Synthesis and characterization of transparent hydrophobic silica thin films by single step sol–gel process and dip coating

The work presented here describes the room temperature synthesis of highly transparent and hydrophobic silica coatings using tetramethoxysilane (TMOS) as a precursor and trimethylchlorosilane (TMCS) as a surface modifying agent via a simple dip coating technique. By varying the TMCS/TMOS molar ratio, the hydrophobic surface properties have been tailored, covering the entire range from wetting to non-wetting. The contact angle of a water droplet for TMCS/TMOS molar ratios between 0.6 and 1.4 was around 120°; below 0.6 these values continuously decreased to reach approximately 12° for a pure TMOS film.

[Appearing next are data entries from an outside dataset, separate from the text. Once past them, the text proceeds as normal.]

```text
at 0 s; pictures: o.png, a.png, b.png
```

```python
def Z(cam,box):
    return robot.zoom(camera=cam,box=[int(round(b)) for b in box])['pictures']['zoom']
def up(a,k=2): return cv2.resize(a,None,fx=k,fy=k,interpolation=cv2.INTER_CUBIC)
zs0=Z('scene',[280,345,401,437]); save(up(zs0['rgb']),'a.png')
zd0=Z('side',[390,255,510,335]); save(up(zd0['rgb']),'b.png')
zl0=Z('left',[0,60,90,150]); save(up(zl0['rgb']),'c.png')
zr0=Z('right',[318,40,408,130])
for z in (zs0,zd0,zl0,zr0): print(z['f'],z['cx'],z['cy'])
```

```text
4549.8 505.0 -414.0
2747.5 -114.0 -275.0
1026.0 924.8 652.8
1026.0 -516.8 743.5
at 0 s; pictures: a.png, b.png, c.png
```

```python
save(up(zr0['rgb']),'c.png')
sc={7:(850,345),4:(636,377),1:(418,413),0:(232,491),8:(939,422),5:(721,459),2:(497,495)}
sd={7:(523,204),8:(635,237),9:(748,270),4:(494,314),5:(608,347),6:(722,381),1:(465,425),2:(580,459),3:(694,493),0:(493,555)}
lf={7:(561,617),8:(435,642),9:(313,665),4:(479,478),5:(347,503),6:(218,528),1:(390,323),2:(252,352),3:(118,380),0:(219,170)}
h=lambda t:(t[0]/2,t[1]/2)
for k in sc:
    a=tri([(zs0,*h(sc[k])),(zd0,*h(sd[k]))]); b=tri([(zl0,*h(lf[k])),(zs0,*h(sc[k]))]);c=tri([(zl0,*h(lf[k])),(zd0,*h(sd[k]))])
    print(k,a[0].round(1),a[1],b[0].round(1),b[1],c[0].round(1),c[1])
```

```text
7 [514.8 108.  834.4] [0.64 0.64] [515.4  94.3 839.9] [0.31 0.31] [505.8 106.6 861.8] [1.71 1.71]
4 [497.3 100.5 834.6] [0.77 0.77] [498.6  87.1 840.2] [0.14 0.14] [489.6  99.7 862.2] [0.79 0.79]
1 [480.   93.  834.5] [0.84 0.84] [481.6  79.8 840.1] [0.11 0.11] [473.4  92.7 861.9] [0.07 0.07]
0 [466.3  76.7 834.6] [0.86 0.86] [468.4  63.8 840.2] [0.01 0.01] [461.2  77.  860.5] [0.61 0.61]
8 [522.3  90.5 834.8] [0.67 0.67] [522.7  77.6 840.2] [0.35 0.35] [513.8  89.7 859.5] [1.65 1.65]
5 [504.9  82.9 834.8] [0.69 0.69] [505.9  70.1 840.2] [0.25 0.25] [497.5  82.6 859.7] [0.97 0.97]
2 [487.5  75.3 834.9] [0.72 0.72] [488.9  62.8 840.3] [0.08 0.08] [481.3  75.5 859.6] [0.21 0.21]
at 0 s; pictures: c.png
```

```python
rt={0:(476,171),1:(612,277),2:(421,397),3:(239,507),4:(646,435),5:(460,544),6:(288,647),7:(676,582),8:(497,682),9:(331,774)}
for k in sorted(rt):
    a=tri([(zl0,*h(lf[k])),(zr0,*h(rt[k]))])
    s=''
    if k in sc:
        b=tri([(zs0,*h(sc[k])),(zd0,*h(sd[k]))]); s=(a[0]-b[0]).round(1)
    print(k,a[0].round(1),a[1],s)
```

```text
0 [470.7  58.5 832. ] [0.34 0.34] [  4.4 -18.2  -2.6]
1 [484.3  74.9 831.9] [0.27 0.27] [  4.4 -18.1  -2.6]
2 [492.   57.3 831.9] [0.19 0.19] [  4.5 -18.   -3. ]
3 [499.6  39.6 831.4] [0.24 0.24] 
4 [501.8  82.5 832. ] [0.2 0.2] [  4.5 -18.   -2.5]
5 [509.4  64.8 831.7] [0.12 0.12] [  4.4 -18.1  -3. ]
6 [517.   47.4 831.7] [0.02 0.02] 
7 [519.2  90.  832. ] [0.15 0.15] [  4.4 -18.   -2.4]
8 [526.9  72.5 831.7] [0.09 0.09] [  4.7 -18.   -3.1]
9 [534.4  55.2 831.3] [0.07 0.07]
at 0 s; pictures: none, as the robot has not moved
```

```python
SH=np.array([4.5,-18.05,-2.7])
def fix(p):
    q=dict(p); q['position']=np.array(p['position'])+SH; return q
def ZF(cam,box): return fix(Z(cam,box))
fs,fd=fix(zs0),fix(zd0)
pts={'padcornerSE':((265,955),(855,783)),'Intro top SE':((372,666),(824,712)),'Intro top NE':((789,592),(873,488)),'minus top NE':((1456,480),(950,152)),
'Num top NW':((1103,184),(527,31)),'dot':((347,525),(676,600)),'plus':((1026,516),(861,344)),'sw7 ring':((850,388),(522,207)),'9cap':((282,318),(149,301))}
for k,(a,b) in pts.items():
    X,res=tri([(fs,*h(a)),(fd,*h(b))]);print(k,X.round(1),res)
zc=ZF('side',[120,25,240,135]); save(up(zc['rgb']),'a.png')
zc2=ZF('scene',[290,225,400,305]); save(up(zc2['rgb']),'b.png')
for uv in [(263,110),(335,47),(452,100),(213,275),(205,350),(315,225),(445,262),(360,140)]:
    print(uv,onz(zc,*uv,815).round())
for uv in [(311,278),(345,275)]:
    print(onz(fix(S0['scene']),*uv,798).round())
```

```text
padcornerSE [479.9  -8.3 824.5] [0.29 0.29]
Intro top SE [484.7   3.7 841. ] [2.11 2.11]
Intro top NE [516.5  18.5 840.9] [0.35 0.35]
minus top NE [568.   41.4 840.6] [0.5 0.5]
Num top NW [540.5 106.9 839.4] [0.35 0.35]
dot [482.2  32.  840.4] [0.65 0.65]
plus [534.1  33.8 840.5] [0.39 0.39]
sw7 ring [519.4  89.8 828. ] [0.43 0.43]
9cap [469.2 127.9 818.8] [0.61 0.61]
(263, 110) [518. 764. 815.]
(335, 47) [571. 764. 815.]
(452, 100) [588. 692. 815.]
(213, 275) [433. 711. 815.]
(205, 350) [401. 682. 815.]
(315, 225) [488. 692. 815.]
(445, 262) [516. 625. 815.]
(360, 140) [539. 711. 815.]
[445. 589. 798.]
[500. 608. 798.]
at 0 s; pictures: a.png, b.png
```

The resulting silica-based coatings have shown an optical transmission over the visible range up to 85% (in reference to 100% transmission defined by a plain glass substrate). The as-prepared hydrophobic silica films retained their hydrophobicity up to a temperature of 230 °C. At higher temperatures, a gradual loss of the hydrophobic properties was observed. There is a tradeoff between optical transmittance and non-wetting behavior. The best coating performance in terms of both, high optical transmission and water contact angle were obtained for a TMOS:MeOH:TMCS:H2O molar ratio of 1:14.8:1.4:3.3, respectively. In addition to contact angle and optical transparency measurements, the films were also characterized by Fourier transform infrared (FTIR) spectroscopy, scanning electron microscopy (SEM) and thermal stability measurements.